Yenerall Jackie, You Wen, Hill Jennie
Department of Agricultural and Resource Economics, University of Tennessee, 2621 Morgan Circle, Knoxville, TN, 27996, USA.
Department of Public Health Sciences, University of Virginia, 200 Jeanette Lancaster Way, Charlottesville, VA, 22903, USA.
BMC Public Health. 2020 Nov 19;20(1):1747. doi: 10.1186/s12889-020-09882-0.

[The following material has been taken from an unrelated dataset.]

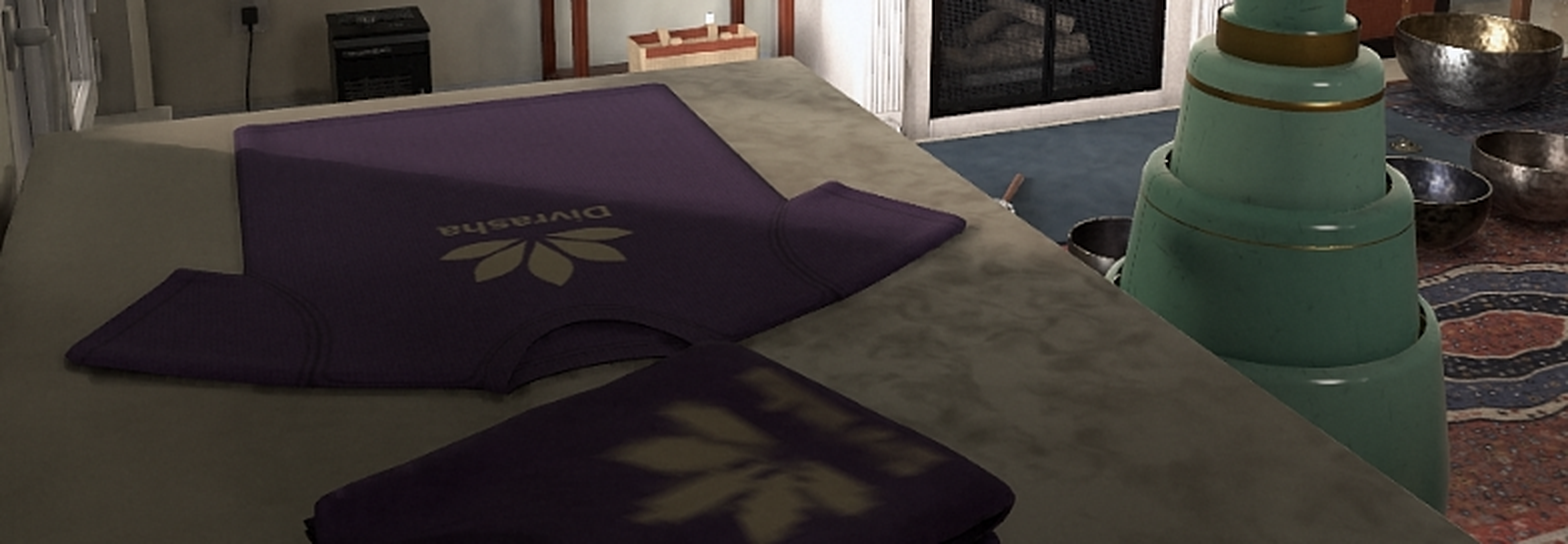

Modifying a household's food environment by targeting a single retailer type, like supermarkets, has a limited impact on dietary outcomes. This may be because the food environment has a limited impact on shopping behaviors, or because households are not as reliant on supermarkets as we assume. However, our understanding of how households shop for food, especially when considering the use of both food at home (FAH) retailers, such as supermarkets, and away from home retailers (FAFH), such as restaurants, is limited. Thus, understanding how households shop for food is a necessary first step when developing programs to modify food purchasing behavior.
K-means cluster analysis was used to identify weekly food shopping trip patterns based on the percentage of trips to FAH and FAFH retailers in the 2013 Food Acquisition and Purchase Survey (FoodAPS) dataset (n = 4665 households). Multinomial logistic regression was used to examine the relationship between shopping trip patterns, household and food environment characteristics.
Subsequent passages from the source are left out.